During our driver briefing, we were repeatedly reminded of three issues to be aware of while driving around Montenegro. First was the condition and size of the roads. The definition of road is a bit different in Montenegro than what someone for the United States is used to. Most of the two lane roads we drove on are more like the width of sidewalks or very narrow paved paths. 80 percent of Montenegro is mountainous which adds blind corners, sharp drop-offs and rock slides to the mix. There’s also occasions of near blindness while driving through a passing cloud.


The F-Pace is a large vehicle within the context of the region’s roads. Smaller vehicles tended to move over more often but each passing situation was a sizing-up match we sometimes lost.


The local drivers are pretty fearless which was another unpredictable element of the roads. They might be passing two wide around a blind corner head-on, or deeply impatient with anyone ahead of them keeping to the speed limit on a road better sized for bicycles.

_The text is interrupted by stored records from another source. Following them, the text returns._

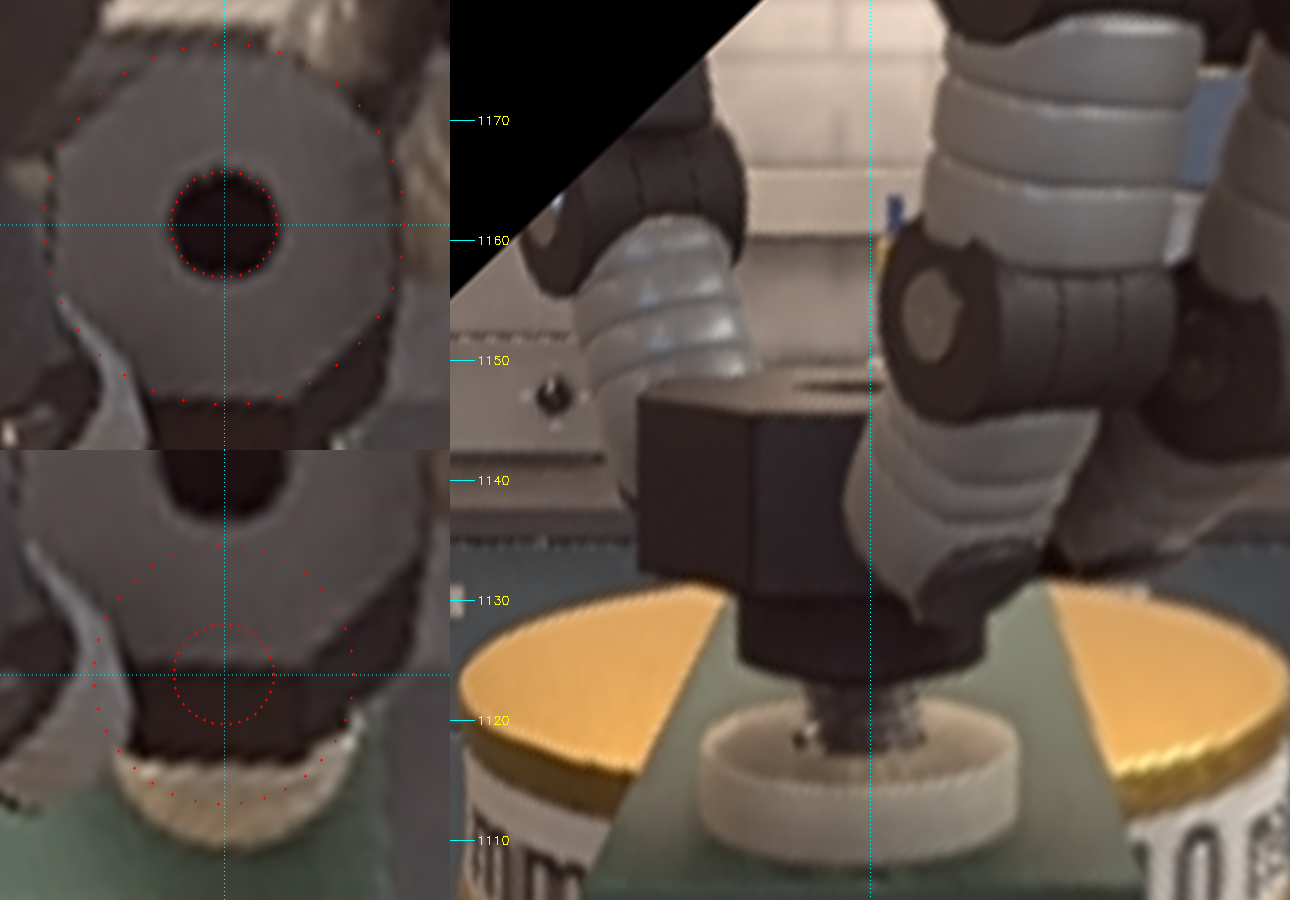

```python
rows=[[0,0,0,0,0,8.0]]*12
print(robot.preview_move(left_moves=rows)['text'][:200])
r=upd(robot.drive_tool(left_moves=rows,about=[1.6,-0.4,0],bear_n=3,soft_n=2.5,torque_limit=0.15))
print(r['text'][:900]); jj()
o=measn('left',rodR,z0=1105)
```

And then there were the goats, herds of them that cascaded across stretches of asphalt.


The impression that Montenegro roads are a bit of a free-for-all is tempered by the strict speed limits and extra vigilant police officers. Getting a ticket in Montenegro requires payment on the spot at the nearest post office which might be a considerable drive away. The twisty roads were a tempting invitation to having some fun in the F-Pace but all these variables made it an attention-taxing stint behind the wheel. Add to that Jaguar organized some canoeing, so each F-Pace ferried a giant brightly colored two-man canoe for much of the day making blending in very difficult.


If Jaguar’s point was to prove that the F-Pace was more than a smooth pavement cruiser, Montenegro showcased those extra capabilities. Some of these technologies come from sister brand Land Rover, and to demonstrate Adaptive Surface Response, we drove up a muddy ski slope. ASR basically takes control of the throttle and maintains momentum by sending power to the wheels that have traction. It is a pretty amazing system that gives confidence to a driver with very little off-road driving experience.


It may be that most future F-Pace owners never take their vehicles off-road. But Jaguar has introduced a way for F-Pace owners to explore nature or play their favorite sport without having to worry about keys or any of their stuff. The Activity Key is an optional waterproof wearable band that acts as a secondary vehicle key. If you go to the beach, you can just wear the band to lock and unlock the F-Pace and leave the key fob safely inside the vehicle.


The F-Pace is one of those vehicles that looks better in person than in photographs. It has generous surface transitions, specifically in the body side that flatten out in 2D representations. The high belt line, or side glass window line, also gives the impression of a chunkier shape in photos versus in person. The exterior draws on elements from the F-Type sports car. It is a pretty good translation, especially from the back.


The F-Pace is one example in a category of SUVs that show how car tastes are evolving. This model, like some others, aims to check off a lot of boxes spanning the fun to practical scale. While Jaguar has appealed to an individualistic breed of buyers looking for something different, the F-Pace represents a move toward mass appeal. It is a vehicle capable of handling the tough stuff and still maintaining Jaguar’s on-road performance heritage. Its looks appeal to sports car dreams with a soul that speaks to practicality.


The Jaguar team went to great lengths to find and plan a really unique venue for the launch that complimented the F-Pace. Both Montenegro and the Aman Sveti Stefan were inspiring places to see in person for their natural and historic beauty.


Sveti Stefan Beachfront.


Jaguar floated out an F-Pace into the Adriatic Sea each day.


Aman Sveti Stefan, a remarkable resort perched on a rock.


Legend of Zelda-like walkways within Aman Sveti Stefan.


More of the amazing stone architecture dating to the 1300’s.


One of the best spots to take in the deep blue hue of the Adriatic Sea.